A ilusão fiscal

Os três impostos europeus de que agora se fala, e que não têm nada de novo, são a expressão da chamada "ilusão fiscal".

Em “Public Finance in Democratic Process”, o Nobel da Economia (1986) James Buchanan fala-nos de regras orçamentais e da necessidade de estabelecer um processo democrático no qual a definição das receitas do Estado esteja indelevelmente associada à definição da despesa pública. Na prática, Buchanan defende que a escolha entre a aquisição de bens e serviços através da despesa pública do Estado, enquanto acção colectiva de indivíduos, e a aquisição dos mesmos pela via do mercado deve ser tão neutra quanto possível. Ou seja, que entre bens e serviços igualmente fornecidos através do Estado ou do mercado, não exista um incentivo (ou uma ilusão) à aquisição de uns e outros, num ou noutro.

A tese remete-nos para os ensinamentos de um outro académico italiano do início do século XX, chamado Amilcare Puviani, que primeiro teorizou sobre os chamados efeitos de ilusão orçamental (em inglês, “fiscal illusion”). O conceito tem mais de cem anos, continua muito actual, e vem a propósito dos três “novos” impostos que o Governo português, pomposamente, anunciou na semana passada para levar à discussão em Bruxelas.

Pois então, quais são os objectivos associados às manobras da ilusão orçamental? De acordo com Puviani, são dois.

  1. Criar a ilusão de que o fardo orçamental não é afinal tão pesado, iludindo o contribuinte quanto ao verdadeiro custo de oportunidade que aquele enfrenta quando paga impostos e quanto ao verdadeiro pagador dos mesmos.
  2. Criar a ilusão de que os benefícios obtidos através do fornecimento de bens e serviços públicos são, afinal, por comparação aos seus custos, maiores do que aqueles que os seus beneficiários julgam obter.

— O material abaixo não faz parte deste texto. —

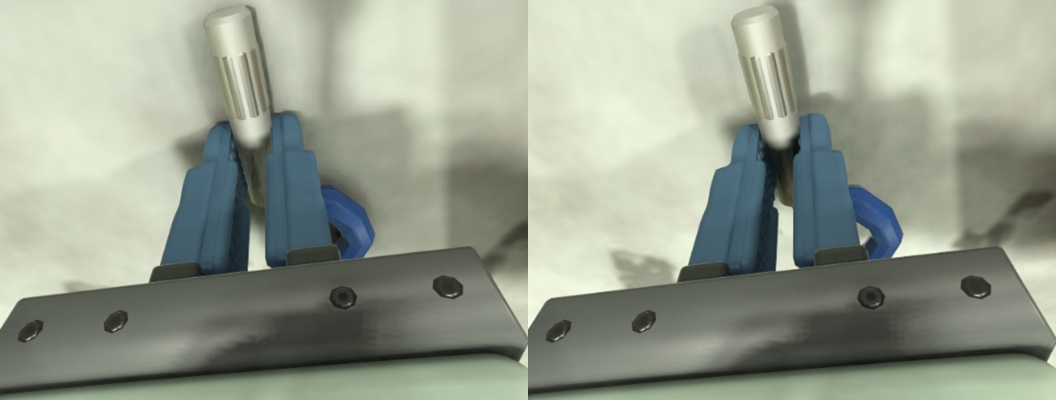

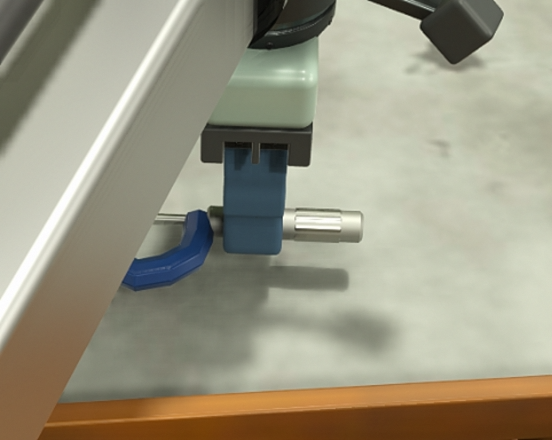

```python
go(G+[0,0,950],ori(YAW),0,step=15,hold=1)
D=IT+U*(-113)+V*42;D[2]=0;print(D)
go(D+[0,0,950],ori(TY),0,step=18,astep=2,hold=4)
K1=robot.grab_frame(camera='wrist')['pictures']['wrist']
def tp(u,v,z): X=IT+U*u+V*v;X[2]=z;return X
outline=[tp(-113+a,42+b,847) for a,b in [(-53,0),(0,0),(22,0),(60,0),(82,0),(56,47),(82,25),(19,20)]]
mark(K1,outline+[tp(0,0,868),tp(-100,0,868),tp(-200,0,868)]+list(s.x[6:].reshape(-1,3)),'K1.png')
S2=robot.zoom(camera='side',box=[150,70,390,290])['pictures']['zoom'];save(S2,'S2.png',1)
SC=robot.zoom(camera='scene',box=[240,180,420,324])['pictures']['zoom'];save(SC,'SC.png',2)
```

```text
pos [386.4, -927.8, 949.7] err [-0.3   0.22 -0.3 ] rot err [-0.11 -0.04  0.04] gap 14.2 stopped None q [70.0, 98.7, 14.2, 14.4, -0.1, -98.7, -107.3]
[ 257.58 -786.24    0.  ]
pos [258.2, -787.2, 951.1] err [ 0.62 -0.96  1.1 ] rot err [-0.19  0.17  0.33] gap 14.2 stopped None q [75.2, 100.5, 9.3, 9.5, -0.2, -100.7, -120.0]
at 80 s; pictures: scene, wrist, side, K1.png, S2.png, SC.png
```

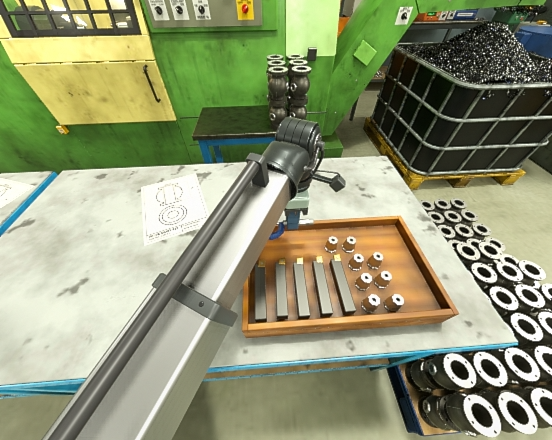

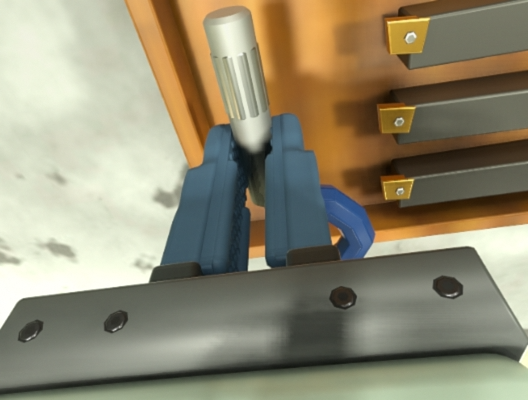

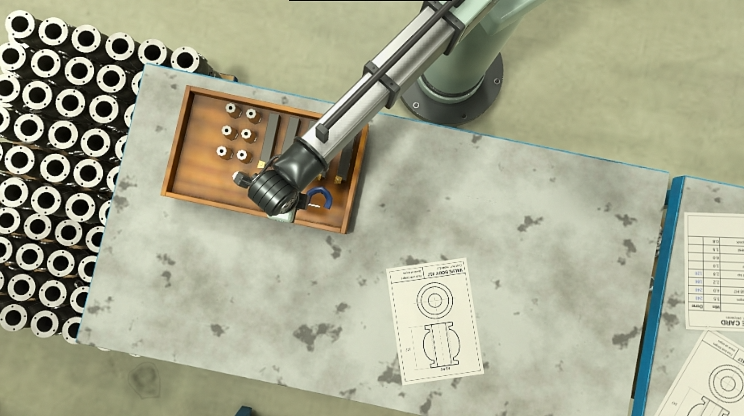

Ora, os três “novos” impostos do Governo (um sobre o digital, outro sobre a poluição, e outro sobre as transacções financeiras) enquadram-se directamente no primeiro tipo de ilusão e indirectamente no segundo. Por um lado, são impostos directamente apontados às empresas que parecem salvaguardar (mas não salvaguardam) os contribuintes individuais. Por outro lado, são impostos que precisamente por serem apontados às empresas, e não aos contribuintes finais, complicam o cálculo individual da carga fiscal efectiva de cada um e do custo efectivo dos bens e serviços públicos financiados com aquela mesma carga fiscal.

A conceptualização de Puviani parte do princípio de que a tributação tem por objectivo minimizar a resistência dos contribuintes, a fim de se obter um determinado nível de receita. É uma abordagem que se baseia na ideia de uma classe dominante, o fisco, que exerce o seu poder sobre uma classe dominada, os contribuintes. Esta é a abordagem que ainda vigora na maioria dos países, nomeadamente em Portugal, onde, inclusive, para efeitos fiscais se inverte o princípio do ónus da prova, desnivelando as regras do jogo a favor do fisco.

Segundo Buchanan, trata-se de uma tradição anti-democrática e contrária ao processo constitucional da democracia, no qual receitas e despesas devem ser analisados em conjunto e não de forma isolada. No qual o campo, tendo de ser justo, não pode estar inclinado. Os três impostos de que hoje se falam, que de novos nada têm, representarão impostos especiais sobre transacções (de consumo ou financeiras) ou alternativamente contribuições especiais sectoriais. Os primeiros existem desde há muito tempo e poderão justificar-se sob certas condições e certos princípios (mas não é o caso da taxa sobre transacções financeiras); já os segundos são uma moda mais recente, são inaceitáveis, e na minha opinião configuram confisco ou extorsão (representam a arbitrariedade legal porque são leis com destinatários certos e perfeitamente identificados, a antítese do que deve ser uma lei). Uns e outros são ilusão.